В действительности в течение долгого времени подлинное положение наших предшественников состояло не в том, чтобы говорить и верить, что Дрейфус виновен, но верить и говорить, что, будь он невиновен или виновен, ради одного–единственного человека все равно не нарушают, не сокрушают, не подвергают опасности жизнь и спасение народа, ради одного–единственного человека не подвергают риску жизнь и спасение народа, великое спасение целого народа. Имелось в виду мирское спасение. Нужно видеть, и я это скажу, я напишу об этом в моей Исповеди, что раз наша христианская мистика в самой своей высшей точке так полно, так точно совпала с нашей французской мистикой, с нашей патриотической мистикой, сплавленными все вместе в нашей дрейфусистской мистике, то и наше место мы определили только с точки зрения вечного спасения Франции. Что же мы говорили в действительности? Все было против нас — мудрость и закон, — я подразумеваю человеческую мудрость, человеческий закон. То, что мы делали, было из разряда безумия или из разряда святости, имеющих столь много схожего, столько тайных совпадений с точки зрения человеческой мудрости. Мы шли, мы действовали вопреки мудрости, вопреки закону. Вопреки человеческой мудрости, вопреки человеческому закону. [299] Вот, что я хочу сказать. Что же мы в действительности говорили. Другие говорили: Народ, целый народ — это огромное соединение интересов, самых законных прав. Самых священных. Тысячи, миллионы жизней зависят от них в настоящем, в прошлом, (в грядущем), тысячи, миллионы, сотни миллионов жизней составляют народ в настоящем, в прошлом, (в грядущем) (миллионы памятей) и на протяжении всей истории хранят неисчислимые интересы. Законные, священные, неисчислимые права.

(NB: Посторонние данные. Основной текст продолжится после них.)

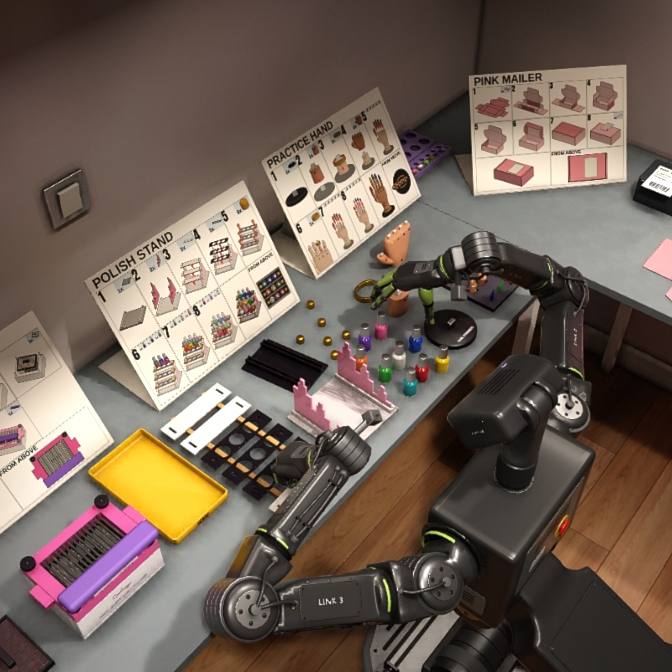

Пусть даже самыми священными. У народа не может быть такого права. Град нельзя обречь на погибель, град никогда не гибнет ради одного (единственного) гражданина. Таков был язык подлинной гражданственности и мудрости, такой была сама мудрость, сама древняя мудрость. Таким был язык разума. С этой точки зрения очевидно, что Дрейфус должен был пожертвовать собой ради Франции; не только ради покоя, но и ради спасения Франции, которую он подвергал опасности. И если он сам не хотел принести эту жертву, надо было при необходимости принести в жертву его самого.